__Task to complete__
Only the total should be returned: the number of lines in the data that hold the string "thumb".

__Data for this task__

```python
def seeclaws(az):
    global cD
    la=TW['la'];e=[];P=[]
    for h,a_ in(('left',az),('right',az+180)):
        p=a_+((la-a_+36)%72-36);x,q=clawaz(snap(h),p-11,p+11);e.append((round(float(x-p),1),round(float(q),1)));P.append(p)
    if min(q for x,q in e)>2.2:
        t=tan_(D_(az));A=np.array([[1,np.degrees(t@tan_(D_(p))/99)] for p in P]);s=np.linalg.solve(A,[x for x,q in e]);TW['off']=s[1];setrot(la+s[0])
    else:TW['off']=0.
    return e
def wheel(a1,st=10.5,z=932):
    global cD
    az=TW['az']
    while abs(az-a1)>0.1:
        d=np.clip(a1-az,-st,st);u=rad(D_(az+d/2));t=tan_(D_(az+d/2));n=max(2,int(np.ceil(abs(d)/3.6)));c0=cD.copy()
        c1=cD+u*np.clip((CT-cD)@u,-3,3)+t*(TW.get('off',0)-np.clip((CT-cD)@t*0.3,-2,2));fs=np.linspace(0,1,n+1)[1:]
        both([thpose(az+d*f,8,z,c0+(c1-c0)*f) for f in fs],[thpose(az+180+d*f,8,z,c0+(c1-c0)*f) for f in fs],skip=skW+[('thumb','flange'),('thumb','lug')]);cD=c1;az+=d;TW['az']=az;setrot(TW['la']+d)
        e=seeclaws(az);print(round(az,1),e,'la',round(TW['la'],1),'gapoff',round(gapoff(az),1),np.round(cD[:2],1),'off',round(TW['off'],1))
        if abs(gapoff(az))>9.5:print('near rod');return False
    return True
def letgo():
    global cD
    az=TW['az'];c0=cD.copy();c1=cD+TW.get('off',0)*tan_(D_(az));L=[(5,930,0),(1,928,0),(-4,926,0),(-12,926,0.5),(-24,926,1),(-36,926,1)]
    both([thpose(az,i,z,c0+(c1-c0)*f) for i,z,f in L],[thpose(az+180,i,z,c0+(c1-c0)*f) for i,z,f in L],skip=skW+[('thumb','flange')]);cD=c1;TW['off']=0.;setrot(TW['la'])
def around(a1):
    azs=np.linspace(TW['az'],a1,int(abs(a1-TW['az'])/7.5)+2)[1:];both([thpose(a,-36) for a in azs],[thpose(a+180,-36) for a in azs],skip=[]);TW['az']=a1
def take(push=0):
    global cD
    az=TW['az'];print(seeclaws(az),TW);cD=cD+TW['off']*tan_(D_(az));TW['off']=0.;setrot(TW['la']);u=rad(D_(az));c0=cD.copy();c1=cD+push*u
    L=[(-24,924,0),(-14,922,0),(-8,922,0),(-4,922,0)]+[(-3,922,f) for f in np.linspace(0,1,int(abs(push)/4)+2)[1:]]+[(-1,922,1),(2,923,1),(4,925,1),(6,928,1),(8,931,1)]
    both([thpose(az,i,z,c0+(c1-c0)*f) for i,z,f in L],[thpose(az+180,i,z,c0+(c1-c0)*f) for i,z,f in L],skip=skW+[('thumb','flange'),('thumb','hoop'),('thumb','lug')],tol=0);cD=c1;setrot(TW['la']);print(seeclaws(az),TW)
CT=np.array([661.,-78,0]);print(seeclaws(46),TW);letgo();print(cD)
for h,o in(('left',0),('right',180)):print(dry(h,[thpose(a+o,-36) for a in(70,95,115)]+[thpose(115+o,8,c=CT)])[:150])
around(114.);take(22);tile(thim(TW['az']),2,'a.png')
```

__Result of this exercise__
3